Heathrow faces strike action from today and throughout February in a dispute over pay and conditions.
The Unite union warned that action today (Friday) is part of at least a month of disruption at the airport.
The UK’s main aviation union has already announced strikes for February 9, 13, 16 and 18 and further industrial action is expected in the future.
Unite previously took four days of strike action in December as part of the dispute.
The London hub insists it will keep operating despite the walkout by workers, including baggage handlers and firefighters.
The union accused Heathrow of firing and rehire its entire workforce on “vastly inferior” wages and conditions.
The Covid crisis has cost Heathrow more than £1.5 billion as passengers numbers have been hit by lockdowns and restrictions.
The number of travellers using the London hub fell 72.7% to 22.1 million over 2019 levels.
Unite said it was taking a flexible approach to the strike action with different groups of workers embarking on strike action at different times, involving firefighters, engineers, security, baggage operations, central terminal operations, landside and airside operations.
Heathrow is using sub-contractors, agency workers and casual staff as a contingency when workers are on strike.
Unite regional co-ordinating officer Wayne King said: “[Heathrow] has brutally stripped workers of their pay and left many of them unable to make ends meet.
“With workers being forced to downsize and give up their cars it is not surprising that they are determined to step up industrial action.
“[Heathrow]’s motives from the outset have been all about greed and not about need.

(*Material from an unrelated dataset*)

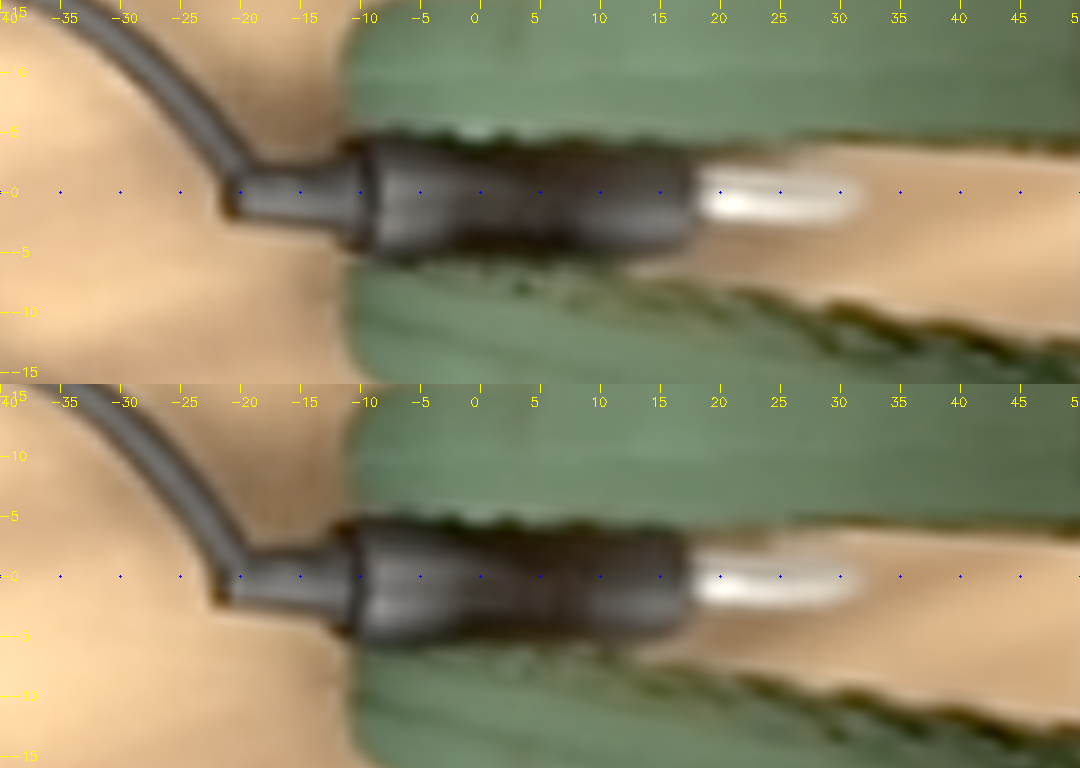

If this was linked to the Covid-19 pandemic and its impact on aviation, then cuts to pay would be temporary and not permanent.”

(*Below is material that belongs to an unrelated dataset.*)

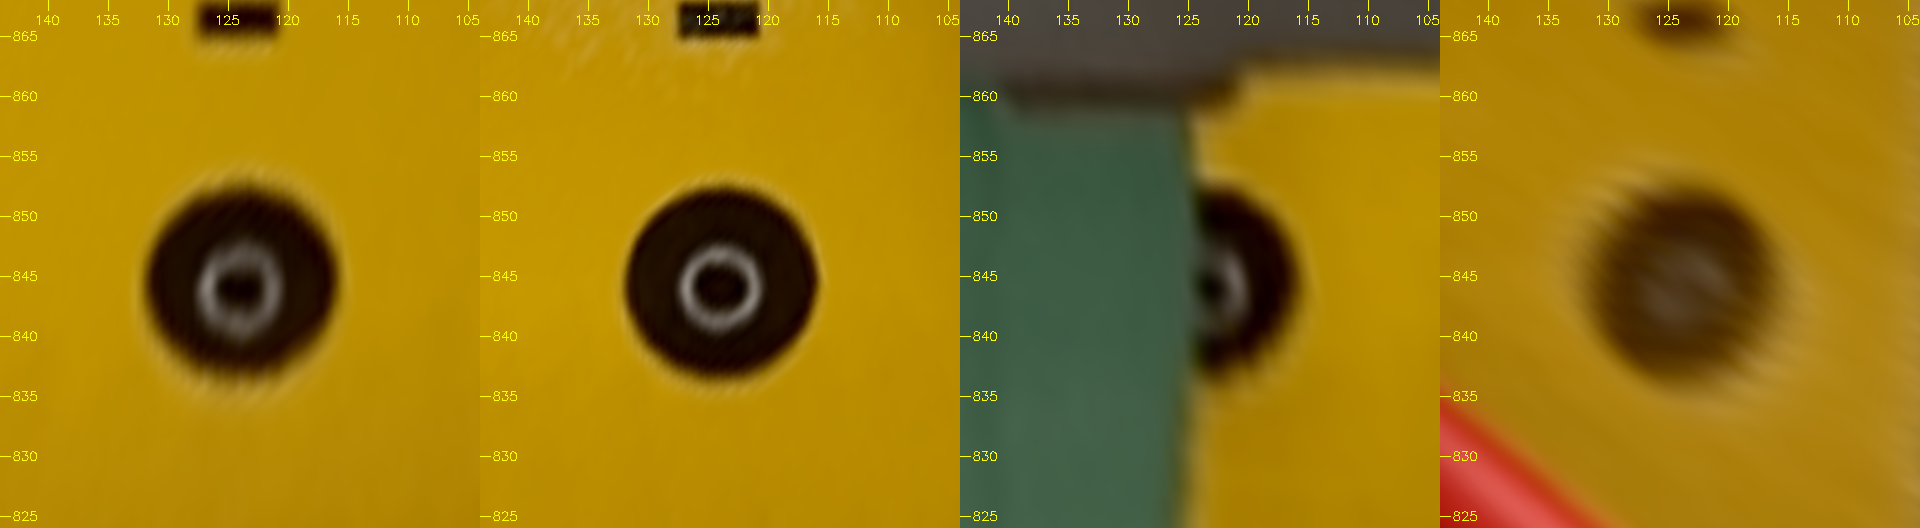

A Heathrow spokesperson said: “Every frontline colleague has accepted the new offer which pays above the market rate and London living wage.
“Nobody has been fired and rehired and indeed, 48% saw no change or experienced a pay increase.”
There will be a ‘business recovery incentive payment’ to all workers if the airport has recovered sufficiently in two years’ time, the spokesperson said, adding that its approach had prevented “huge swathes of compulsory redundancies”.
“These strikes unnecessarily threaten further damage to our business already facing a number of challenges, with virtually no support from government.”